The payroll tax "help" might not be so helpful to both employers and employees alike
On August 8, 2020, President Trump issued a Presidential Memorandum (the “Memo”) directing the Secretary of the Treasury to use his authority pursuant to section 7508A of the Internal Revenue Code (Code) to defer the withholding, deposit, and payment of certain payroll tax obligations (the deferral applies to the employee's portion of Social Security taxes). Under the Memo, the payroll tax deferral applies to individuals (but not sole proprietors and those who pay self-employment tax) with wages that are less than a bi-weekly threshold of $4,000.
Administrative issue. Note that the employer must calculate this dollar threshold each pay period. This could tax the employer’s HR and payroll department’s in having to administer the $4,000 threshold.
Note that the deferral of payroll tax relates only to the 6.2% OASDI (old-age survivor and disability insurance) tax, which is capped to $137,700 of wages received in 2020. The deferral does not apply to the 1.45% Medicare tax and which tax is assessed even on wages exceeding $137,700 (increased to 2.35% on wages above $200,000).

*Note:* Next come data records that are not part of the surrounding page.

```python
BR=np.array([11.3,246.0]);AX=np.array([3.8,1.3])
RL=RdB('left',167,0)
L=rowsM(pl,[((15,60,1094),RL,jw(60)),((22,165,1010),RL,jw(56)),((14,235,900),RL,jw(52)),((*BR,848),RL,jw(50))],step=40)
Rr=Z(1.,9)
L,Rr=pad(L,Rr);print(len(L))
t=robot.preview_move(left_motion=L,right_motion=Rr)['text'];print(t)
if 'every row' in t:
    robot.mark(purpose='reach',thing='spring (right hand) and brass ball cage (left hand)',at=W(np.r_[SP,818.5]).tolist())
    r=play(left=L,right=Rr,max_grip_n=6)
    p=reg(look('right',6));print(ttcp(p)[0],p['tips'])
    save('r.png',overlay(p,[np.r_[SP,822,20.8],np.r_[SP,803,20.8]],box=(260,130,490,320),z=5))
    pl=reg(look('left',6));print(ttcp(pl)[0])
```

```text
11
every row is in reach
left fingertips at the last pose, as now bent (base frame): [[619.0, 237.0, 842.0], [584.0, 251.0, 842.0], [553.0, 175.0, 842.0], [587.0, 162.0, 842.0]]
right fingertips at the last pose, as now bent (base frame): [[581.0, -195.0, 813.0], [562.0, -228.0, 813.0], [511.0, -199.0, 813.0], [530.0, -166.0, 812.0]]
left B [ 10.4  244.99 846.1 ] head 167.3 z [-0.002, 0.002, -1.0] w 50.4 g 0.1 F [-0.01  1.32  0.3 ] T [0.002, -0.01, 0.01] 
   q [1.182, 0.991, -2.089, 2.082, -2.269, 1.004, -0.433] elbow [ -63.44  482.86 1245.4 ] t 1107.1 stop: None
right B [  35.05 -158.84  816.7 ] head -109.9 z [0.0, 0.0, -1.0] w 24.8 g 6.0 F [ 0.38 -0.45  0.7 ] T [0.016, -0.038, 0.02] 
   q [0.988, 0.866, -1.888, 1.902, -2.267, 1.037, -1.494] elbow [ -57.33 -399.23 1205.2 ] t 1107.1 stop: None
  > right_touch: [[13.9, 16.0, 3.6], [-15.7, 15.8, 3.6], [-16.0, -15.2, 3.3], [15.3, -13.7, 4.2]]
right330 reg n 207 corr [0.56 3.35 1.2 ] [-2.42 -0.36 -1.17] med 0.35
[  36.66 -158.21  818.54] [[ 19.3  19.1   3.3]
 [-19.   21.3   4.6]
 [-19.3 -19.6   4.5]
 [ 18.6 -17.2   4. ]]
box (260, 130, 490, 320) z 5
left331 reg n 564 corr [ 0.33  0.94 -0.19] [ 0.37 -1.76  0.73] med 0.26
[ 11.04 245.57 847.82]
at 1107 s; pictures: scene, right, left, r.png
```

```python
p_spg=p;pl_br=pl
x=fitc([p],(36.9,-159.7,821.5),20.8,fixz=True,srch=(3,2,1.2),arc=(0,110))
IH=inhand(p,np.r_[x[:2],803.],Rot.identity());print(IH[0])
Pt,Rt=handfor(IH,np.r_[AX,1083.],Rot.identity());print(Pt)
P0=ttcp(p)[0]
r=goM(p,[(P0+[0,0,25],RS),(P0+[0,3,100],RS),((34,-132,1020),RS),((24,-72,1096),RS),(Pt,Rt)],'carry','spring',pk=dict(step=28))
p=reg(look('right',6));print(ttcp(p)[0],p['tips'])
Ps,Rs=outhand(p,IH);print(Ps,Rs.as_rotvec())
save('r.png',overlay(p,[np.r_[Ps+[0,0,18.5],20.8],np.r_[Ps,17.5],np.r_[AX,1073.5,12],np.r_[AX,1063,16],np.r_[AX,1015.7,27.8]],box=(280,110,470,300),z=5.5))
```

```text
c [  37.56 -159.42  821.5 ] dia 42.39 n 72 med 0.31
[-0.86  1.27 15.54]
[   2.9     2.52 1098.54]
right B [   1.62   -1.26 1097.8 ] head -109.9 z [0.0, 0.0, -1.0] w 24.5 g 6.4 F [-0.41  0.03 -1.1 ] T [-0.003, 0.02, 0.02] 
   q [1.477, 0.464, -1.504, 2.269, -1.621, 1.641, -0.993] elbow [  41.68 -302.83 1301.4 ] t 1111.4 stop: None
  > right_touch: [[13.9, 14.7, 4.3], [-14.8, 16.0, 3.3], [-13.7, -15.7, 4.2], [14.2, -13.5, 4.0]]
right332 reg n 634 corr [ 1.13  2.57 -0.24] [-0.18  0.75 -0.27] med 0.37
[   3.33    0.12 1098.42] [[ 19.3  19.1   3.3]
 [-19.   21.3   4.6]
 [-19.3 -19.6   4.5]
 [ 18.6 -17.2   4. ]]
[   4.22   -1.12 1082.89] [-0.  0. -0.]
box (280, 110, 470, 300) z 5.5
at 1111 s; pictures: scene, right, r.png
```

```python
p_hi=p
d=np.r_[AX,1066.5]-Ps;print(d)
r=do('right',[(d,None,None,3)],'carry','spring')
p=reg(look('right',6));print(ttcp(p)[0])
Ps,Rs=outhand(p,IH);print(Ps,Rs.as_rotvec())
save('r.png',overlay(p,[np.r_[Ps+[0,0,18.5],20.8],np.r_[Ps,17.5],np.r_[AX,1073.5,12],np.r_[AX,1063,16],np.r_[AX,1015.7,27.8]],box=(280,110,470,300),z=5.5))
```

Friday, August 28, the Treasury Department issued Notice 2020-65, the long awaited guidance (the “Notice”). The Notice permits employers not to withhold payroll taxes for the period starting September 1, 2020 and ending December 31, 2020 extending the deadline to withhold and remit such payroll taxes prior to April 30, 2021. In addition, the Notice clarifies that employers are responsible for withholding and paying back any deferred taxes. (However, the Notice also provides, "if necessary, the Affected Taxpayer [the employer] may make arrangements to otherwise collect the total Applicable Taxes from the employee."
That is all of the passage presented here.